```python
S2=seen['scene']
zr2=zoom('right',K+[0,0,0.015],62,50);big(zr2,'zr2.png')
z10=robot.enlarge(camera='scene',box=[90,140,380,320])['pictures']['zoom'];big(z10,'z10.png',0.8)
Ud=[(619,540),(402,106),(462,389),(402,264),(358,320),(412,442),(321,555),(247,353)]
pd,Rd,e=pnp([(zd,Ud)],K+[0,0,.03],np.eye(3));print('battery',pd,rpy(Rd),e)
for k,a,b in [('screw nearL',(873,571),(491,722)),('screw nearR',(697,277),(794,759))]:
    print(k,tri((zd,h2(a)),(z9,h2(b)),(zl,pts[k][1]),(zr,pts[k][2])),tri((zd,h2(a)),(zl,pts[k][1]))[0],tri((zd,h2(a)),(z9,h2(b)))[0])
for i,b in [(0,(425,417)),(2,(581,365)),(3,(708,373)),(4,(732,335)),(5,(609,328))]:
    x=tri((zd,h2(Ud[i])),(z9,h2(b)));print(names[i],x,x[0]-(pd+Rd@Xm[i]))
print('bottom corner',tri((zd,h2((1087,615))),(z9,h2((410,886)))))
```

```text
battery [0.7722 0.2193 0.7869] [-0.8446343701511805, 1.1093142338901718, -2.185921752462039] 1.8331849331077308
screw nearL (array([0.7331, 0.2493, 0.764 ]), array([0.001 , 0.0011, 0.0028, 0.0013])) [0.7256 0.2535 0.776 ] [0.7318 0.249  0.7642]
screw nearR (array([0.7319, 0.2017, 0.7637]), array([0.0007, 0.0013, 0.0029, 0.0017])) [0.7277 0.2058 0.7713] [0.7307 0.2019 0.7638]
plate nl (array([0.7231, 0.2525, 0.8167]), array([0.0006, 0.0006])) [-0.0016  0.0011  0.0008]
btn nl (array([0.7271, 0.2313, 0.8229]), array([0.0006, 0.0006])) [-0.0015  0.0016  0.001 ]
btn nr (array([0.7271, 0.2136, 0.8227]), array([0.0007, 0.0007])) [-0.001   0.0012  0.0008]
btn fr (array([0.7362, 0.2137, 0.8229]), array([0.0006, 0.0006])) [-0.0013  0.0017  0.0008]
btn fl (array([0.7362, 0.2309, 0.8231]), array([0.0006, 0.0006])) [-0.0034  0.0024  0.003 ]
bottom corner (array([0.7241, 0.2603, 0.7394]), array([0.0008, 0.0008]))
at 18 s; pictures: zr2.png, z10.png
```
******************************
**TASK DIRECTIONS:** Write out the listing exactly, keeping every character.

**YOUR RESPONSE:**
```python
S2=seen['scene']
zr2=zoom('right',K+[0,0,0.015],62,50);big(zr2,'zr2.png')
z10=robot.enlarge(camera='scene',box=[90,140,380,320])['pictures']['zoom'];big(z10,'z10.png',0.8)
Ud=[(619,540),(402,106),(462,389),(402,264),(358,320),(412,442),(321,555),(247,353)]
pd,Rd,e=pnp([(zd,Ud)],K+[0,0,.03],np.eye(3));print('battery',pd,rpy(Rd),e)
for k,a,b in [('screw nearL',(873,571),(491,722)),('screw nearR',(697,277),(794,759))]:
    print(k,tri((zd,h2(a)),(z9,h2(b)),(zl,pts[k][1]),(zr,pts[k][2])),tri((zd,h2(a)),(zl,pts[k][1]))[0],tri((zd,h2(a)),(z9,h2(b)))[0])
for i,b in [(0,(425,417)),(2,(581,365)),(3,(708,373)),(4,(732,335)),(5,(609,328))]:
    x=tri((zd,h2(Ud[i])),(z9,h2(b)));print(names[i],x,x[0]-(pd+Rd@Xm[i]))
print('bottom corner',tri((zd,h2((1087,615))),(z9,h2((410,886)))))
```

```text
battery [0.7722 0.2193 0.7869] [-0.8446343701511805, 1.1093142338901718, -2.185921752462039] 1.8331849331077308
screw nearL (array([0.7331, 0.2493, 0.764 ]), array([0.001 , 0.0011, 0.0028, 0.0013])) [0.7256 0.2535 0.776 ] [0.7318 0.249  0.7642]
screw nearR (array([0.7319, 0.2017, 0.7637]), array([0.0007, 0.0013, 0.0029, 0.0017])) [0.7277 0.2058 0.7713] [0.7307 0.2019 0.7638]
plate nl (array([0.7231, 0.2525, 0.8167]), array([0.0006, 0.0006])) [-0.0016  0.0011  0.0008]
btn nl (array([0.7271, 0.2313, 0.8229]), array([0.0006, 0.0006])) [-0.0015  0.0016  0.001 ]
btn nr (array([0.7271, 0.2136, 0.8227]), array([0.0007, 0.0007])) [-0.001   0.0012  0.0008]
btn fr (array([0.7362, 0.2137, 0.8229]), array([0.0006, 0.0006])) [-0.0013  0.0017  0.0008]
btn fl (array([0.7362, 0.2309, 0.8231]), array([0.0006, 0.0006])) [-0.0034  0.0024  0.003 ]
bottom corner (array([0.7241, 0.2603, 0.7394]), array([0.0008, 0.0008]))
at 18 s; pictures: zr2.png, z10.png
```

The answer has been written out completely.